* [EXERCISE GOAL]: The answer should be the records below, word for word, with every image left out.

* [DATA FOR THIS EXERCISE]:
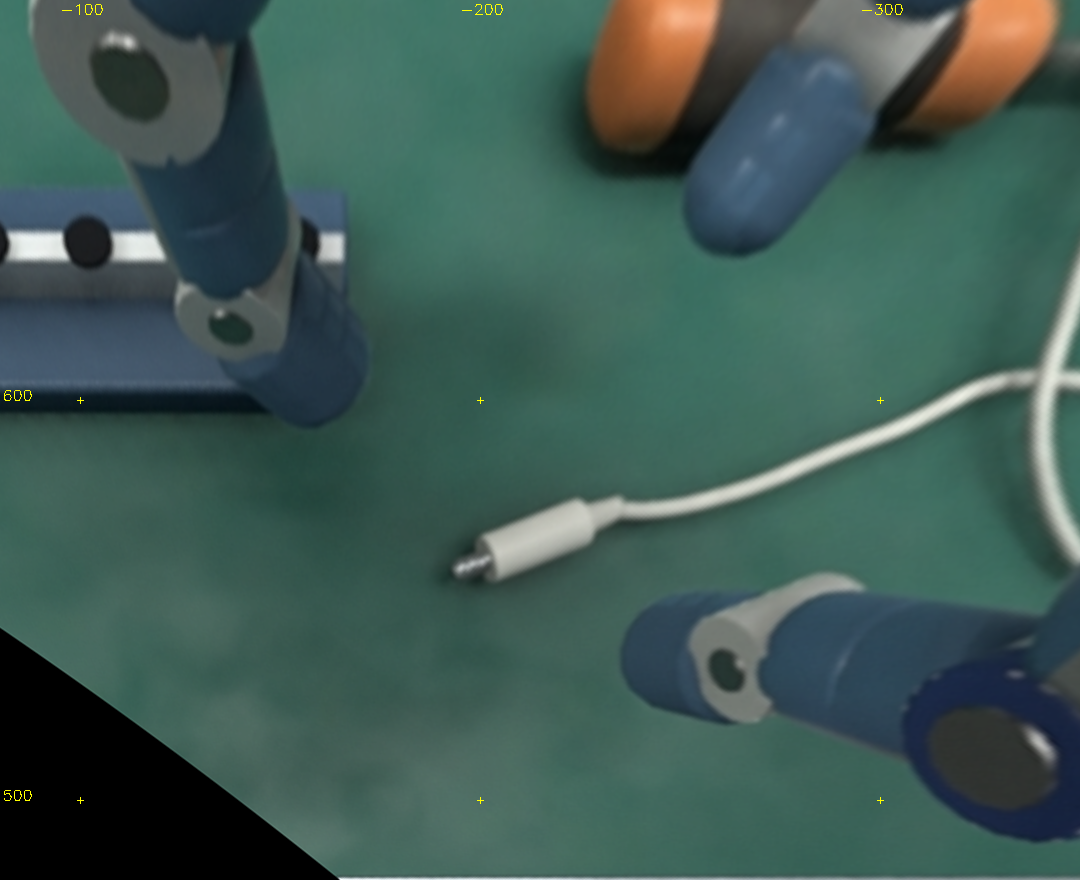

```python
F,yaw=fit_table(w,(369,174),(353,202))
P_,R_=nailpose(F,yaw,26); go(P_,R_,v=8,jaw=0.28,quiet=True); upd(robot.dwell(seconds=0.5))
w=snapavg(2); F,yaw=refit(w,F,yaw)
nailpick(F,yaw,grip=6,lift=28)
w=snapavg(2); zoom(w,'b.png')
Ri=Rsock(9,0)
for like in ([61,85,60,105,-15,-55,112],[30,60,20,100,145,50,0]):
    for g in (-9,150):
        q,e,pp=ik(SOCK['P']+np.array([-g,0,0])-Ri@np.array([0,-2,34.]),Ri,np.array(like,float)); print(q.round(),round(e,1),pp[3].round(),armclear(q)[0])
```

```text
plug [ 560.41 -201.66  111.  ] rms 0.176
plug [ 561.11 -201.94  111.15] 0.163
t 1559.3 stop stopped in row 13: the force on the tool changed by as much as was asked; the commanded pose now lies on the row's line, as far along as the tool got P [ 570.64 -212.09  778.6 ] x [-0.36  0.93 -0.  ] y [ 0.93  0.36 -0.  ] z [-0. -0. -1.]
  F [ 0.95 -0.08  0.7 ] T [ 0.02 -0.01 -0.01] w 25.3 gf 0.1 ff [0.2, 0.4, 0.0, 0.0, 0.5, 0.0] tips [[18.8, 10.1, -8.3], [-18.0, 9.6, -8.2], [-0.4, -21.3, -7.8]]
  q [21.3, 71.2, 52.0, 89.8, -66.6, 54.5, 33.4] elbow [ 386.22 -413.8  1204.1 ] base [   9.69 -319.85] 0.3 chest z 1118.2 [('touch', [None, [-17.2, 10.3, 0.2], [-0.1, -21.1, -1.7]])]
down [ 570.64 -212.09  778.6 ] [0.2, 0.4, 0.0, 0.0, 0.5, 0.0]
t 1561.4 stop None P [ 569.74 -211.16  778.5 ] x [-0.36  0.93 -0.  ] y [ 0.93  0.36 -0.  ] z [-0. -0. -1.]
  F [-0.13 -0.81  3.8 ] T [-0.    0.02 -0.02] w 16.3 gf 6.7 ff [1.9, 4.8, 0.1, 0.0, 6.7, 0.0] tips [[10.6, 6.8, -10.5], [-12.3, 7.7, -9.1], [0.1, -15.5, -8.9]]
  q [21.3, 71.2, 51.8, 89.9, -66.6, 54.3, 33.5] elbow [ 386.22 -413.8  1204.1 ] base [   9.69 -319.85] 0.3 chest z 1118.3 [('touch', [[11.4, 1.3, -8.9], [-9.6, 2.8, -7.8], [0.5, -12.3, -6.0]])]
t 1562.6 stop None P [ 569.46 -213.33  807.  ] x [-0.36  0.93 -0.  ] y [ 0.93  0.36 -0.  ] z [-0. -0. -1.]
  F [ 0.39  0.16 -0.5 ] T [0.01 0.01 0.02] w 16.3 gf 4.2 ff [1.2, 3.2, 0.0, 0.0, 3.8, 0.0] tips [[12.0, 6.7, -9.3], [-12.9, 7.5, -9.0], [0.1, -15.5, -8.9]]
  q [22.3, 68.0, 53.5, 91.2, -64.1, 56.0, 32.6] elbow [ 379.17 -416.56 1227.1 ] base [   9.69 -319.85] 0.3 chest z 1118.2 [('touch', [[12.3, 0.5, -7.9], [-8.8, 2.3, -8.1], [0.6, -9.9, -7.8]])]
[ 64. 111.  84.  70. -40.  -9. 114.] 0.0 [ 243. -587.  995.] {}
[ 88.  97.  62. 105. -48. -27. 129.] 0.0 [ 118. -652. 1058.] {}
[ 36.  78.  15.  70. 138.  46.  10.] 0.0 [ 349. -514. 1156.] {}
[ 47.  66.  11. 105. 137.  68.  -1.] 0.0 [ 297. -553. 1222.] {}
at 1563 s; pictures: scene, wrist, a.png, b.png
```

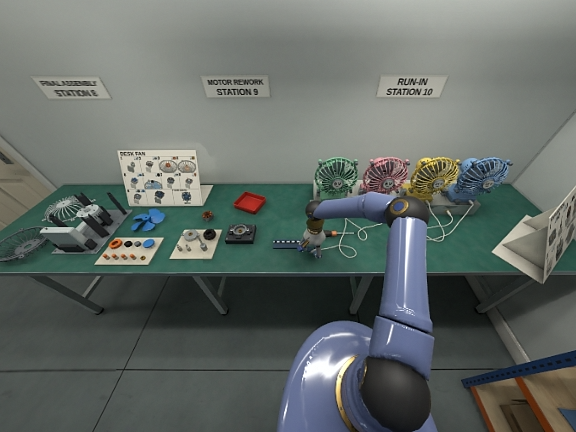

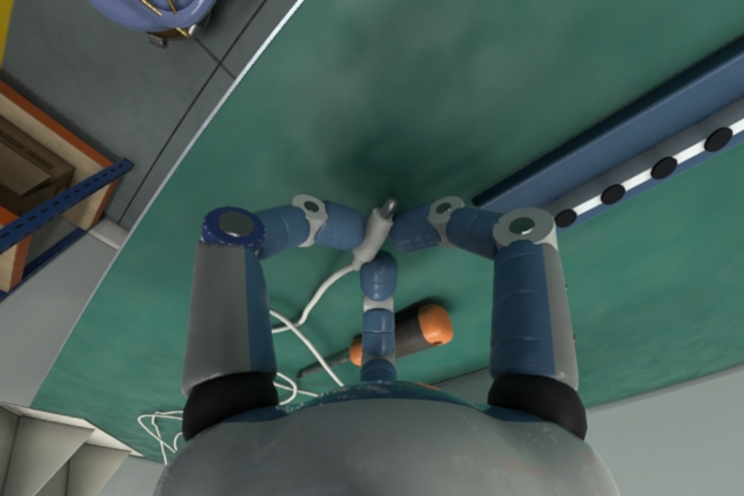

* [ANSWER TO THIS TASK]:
```python
F,yaw=fit_table(w,(369,174),(353,202))
P_,R_=nailpose(F,yaw,26); go(P_,R_,v=8,jaw=0.28,quiet=True); upd(robot.dwell(seconds=0.5))
w=snapavg(2); F,yaw=refit(w,F,yaw)
nailpick(F,yaw,grip=6,lift=28)
w=snapavg(2); zoom(w,'b.png')
Ri=Rsock(9,0)
for like in ([61,85,60,105,-15,-55,112],[30,60,20,100,145,50,0]):
    for g in (-9,150):
        q,e,pp=ik(SOCK['P']+np.array([-g,0,0])-Ri@np.array([0,-2,34.]),Ri,np.array(like,float)); print(q.round(),round(e,1),pp[3].round(),armclear(q)[0])
```

```text
plug [ 560.41 -201.66  111.  ] rms 0.176
plug [ 561.11 -201.94  111.15] 0.163
t 1559.3 stop stopped in row 13: the force on the tool changed by as much as was asked; the commanded pose now lies on the row's line, as far along as the tool got P [ 570.64 -212.09  778.6 ] x [-0.36  0.93 -0.  ] y [ 0.93  0.36 -0.  ] z [-0. -0. -1.]
  F [ 0.95 -0.08  0.7 ] T [ 0.02 -0.01 -0.01] w 25.3 gf 0.1 ff [0.2, 0.4, 0.0, 0.0, 0.5, 0.0] tips [[18.8, 10.1, -8.3], [-18.0, 9.6, -8.2], [-0.4, -21.3, -7.8]]
  q [21.3, 71.2, 52.0, 89.8, -66.6, 54.5, 33.4] elbow [ 386.22 -413.8  1204.1 ] base [   9.69 -319.85] 0.3 chest z 1118.2 [('touch', [None, [-17.2, 10.3, 0.2], [-0.1, -21.1, -1.7]])]
down [ 570.64 -212.09  778.6 ] [0.2, 0.4, 0.0, 0.0, 0.5, 0.0]
t 1561.4 stop None P [ 569.74 -211.16  778.5 ] x [-0.36  0.93 -0.  ] y [ 0.93  0.36 -0.  ] z [-0. -0. -1.]
  F [-0.13 -0.81  3.8 ] T [-0.    0.02 -0.02] w 16.3 gf 6.7 ff [1.9, 4.8, 0.1, 0.0, 6.7, 0.0] tips [[10.6, 6.8, -10.5], [-12.3, 7.7, -9.1], [0.1, -15.5, -8.9]]
  q [21.3, 71.2, 51.8, 89.9, -66.6, 54.3, 33.5] elbow [ 386.22 -413.8  1204.1 ] base [   9.69 -319.85] 0.3 chest z 1118.3 [('touch', [[11.4, 1.3, -8.9], [-9.6, 2.8, -7.8], [0.5, -12.3, -6.0]])]
t 1562.6 stop None P [ 569.46 -213.33  807.  ] x [-0.36  0.93 -0.  ] y [ 0.93  0.36 -0.  ] z [-0. -0. -1.]
  F [ 0.39  0.16 -0.5 ] T [0.01 0.01 0.02] w 16.3 gf 4.2 ff [1.2, 3.2, 0.0, 0.0, 3.8, 0.0] tips [[12.0, 6.7, -9.3], [-12.9, 7.5, -9.0], [0.1, -15.5, -8.9]]
  q [22.3, 68.0, 53.5, 91.2, -64.1, 56.0, 32.6] elbow [ 379.17 -416.56 1227.1 ] base [   9.69 -319.85] 0.3 chest z 1118.2 [('touch', [[12.3, 0.5, -7.9], [-8.8, 2.3, -8.1], [0.6, -9.9, -7.8]])]
[ 64. 111.  84.  70. -40.  -9. 114.] 0.0 [ 243. -587.  995.] {}
[ 88.  97.  62. 105. -48. -27. 129.] 0.0 [ 118. -652. 1058.] {}
[ 36.  78.  15.  70. 138.  46.  10.] 0.0 [ 349. -514. 1156.] {}
[ 47.  66.  11. 105. 137.  68.  -1.] 0.0 [ 297. -553. 1222.] {}
at 1563 s; pictures: scene, wrist, a.png, b.png
```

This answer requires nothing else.